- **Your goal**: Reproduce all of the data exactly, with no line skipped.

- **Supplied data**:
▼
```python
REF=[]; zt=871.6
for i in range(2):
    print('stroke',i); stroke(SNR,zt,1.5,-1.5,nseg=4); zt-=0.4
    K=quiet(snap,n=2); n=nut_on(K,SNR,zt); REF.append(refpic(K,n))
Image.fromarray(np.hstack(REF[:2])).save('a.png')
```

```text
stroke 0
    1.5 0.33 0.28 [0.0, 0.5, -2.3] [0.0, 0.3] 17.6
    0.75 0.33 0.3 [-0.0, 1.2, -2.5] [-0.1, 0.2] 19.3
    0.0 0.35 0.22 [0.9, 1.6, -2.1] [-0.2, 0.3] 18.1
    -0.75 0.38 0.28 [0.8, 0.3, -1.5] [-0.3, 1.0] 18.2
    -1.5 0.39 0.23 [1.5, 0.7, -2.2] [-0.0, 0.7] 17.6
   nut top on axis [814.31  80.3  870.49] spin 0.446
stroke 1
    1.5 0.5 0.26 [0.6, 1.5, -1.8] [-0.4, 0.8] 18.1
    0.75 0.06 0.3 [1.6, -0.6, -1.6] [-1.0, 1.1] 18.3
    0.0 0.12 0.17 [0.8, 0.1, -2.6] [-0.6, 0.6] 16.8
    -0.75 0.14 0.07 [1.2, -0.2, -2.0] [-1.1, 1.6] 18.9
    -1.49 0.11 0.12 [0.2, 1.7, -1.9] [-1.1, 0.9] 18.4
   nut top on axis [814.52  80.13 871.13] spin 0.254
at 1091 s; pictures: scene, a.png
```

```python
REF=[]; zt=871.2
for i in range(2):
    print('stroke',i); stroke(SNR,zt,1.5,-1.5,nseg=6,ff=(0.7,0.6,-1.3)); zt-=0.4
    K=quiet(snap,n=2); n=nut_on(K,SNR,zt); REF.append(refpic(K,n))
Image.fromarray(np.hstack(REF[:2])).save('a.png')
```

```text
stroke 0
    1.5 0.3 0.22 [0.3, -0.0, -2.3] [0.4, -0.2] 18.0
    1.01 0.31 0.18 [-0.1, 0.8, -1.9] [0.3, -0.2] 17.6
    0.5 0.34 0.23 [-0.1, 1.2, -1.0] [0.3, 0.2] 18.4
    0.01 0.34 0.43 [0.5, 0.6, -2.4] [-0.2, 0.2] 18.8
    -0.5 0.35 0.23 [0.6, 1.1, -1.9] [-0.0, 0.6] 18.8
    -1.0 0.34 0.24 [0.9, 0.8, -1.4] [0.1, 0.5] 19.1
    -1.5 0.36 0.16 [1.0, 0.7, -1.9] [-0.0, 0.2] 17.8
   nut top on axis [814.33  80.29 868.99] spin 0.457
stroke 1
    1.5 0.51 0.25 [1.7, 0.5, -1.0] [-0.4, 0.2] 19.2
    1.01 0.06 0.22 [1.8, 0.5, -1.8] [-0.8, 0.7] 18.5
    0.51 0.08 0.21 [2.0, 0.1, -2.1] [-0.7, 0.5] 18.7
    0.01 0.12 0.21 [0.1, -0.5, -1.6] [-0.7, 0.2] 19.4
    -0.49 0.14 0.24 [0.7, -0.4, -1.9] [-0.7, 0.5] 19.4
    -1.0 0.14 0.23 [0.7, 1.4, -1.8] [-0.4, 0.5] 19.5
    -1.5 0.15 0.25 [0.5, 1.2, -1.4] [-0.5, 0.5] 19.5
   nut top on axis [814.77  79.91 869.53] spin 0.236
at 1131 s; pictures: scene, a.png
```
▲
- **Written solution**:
```python
REF=[]; zt=871.6
for i in range(2):
    print('stroke',i); stroke(SNR,zt,1.5,-1.5,nseg=4); zt-=0.4
    K=quiet(snap,n=2); n=nut_on(K,SNR,zt); REF.append(refpic(K,n))
Image.fromarray(np.hstack(REF[:2])).save('a.png')
```

```text
stroke 0
    1.5 0.33 0.28 [0.0, 0.5, -2.3] [0.0, 0.3] 17.6
    0.75 0.33 0.3 [-0.0, 1.2, -2.5] [-0.1, 0.2] 19.3
    0.0 0.35 0.22 [0.9, 1.6, -2.1] [-0.2, 0.3] 18.1
    -0.75 0.38 0.28 [0.8, 0.3, -1.5] [-0.3, 1.0] 18.2
    -1.5 0.39 0.23 [1.5, 0.7, -2.2] [-0.0, 0.7] 17.6
   nut top on axis [814.31  80.3  870.49] spin 0.446
stroke 1
    1.5 0.5 0.26 [0.6, 1.5, -1.8] [-0.4, 0.8] 18.1
    0.75 0.06 0.3 [1.6, -0.6, -1.6] [-1.0, 1.1] 18.3
    0.0 0.12 0.17 [0.8, 0.1, -2.6] [-0.6, 0.6] 16.8
    -0.75 0.14 0.07 [1.2, -0.2, -2.0] [-1.1, 1.6] 18.9
    -1.49 0.11 0.12 [0.2, 1.7, -1.9] [-1.1, 0.9] 18.4
   nut top on axis [814.52  80.13 871.13] spin 0.254
at 1091 s; pictures: scene, a.png
```

```python
REF=[]; zt=871.2
for i in range(2):
    print('stroke',i); stroke(SNR,zt,1.5,-1.5,nseg=6,ff=(0.7,0.6,-1.3)); zt-=0.4
    K=quiet(snap,n=2); n=nut_on(K,SNR,zt); REF.append(refpic(K,n))
Image.fromarray(np.hstack(REF[:2])).save('a.png')
```

```text
stroke 0
    1.5 0.3 0.22 [0.3, -0.0, -2.3] [0.4, -0.2] 18.0
    1.01 0.31 0.18 [-0.1, 0.8, -1.9] [0.3, -0.2] 17.6
    0.5 0.34 0.23 [-0.1, 1.2, -1.0] [0.3, 0.2] 18.4
    0.01 0.34 0.43 [0.5, 0.6, -2.4] [-0.2, 0.2] 18.8
    -0.5 0.35 0.23 [0.6, 1.1, -1.9] [-0.0, 0.6] 18.8
    -1.0 0.34 0.24 [0.9, 0.8, -1.4] [0.1, 0.5] 19.1
    -1.5 0.36 0.16 [1.0, 0.7, -1.9] [-0.0, 0.2] 17.8
   nut top on axis [814.33  80.29 868.99] spin 0.457
stroke 1
    1.5 0.51 0.25 [1.7, 0.5, -1.0] [-0.4, 0.2] 19.2
    1.01 0.06 0.22 [1.8, 0.5, -1.8] [-0.8, 0.7] 18.5
    0.51 0.08 0.21 [2.0, 0.1, -2.1] [-0.7, 0.5] 18.7
    0.01 0.12 0.21 [0.1, -0.5, -1.6] [-0.7, 0.2] 19.4
    -0.49 0.14 0.24 [0.7, -0.4, -1.9] [-0.7, 0.5] 19.4
    -1.0 0.14 0.23 [0.7, 1.4, -1.8] [-0.4, 0.5] 19.5
    -1.5 0.15 0.25 [0.5, 1.2, -1.4] [-0.5, 0.5] 19.5
   nut top on axis [814.77  79.91 869.53] spin 0.236
at 1131 s; pictures: scene, a.png
```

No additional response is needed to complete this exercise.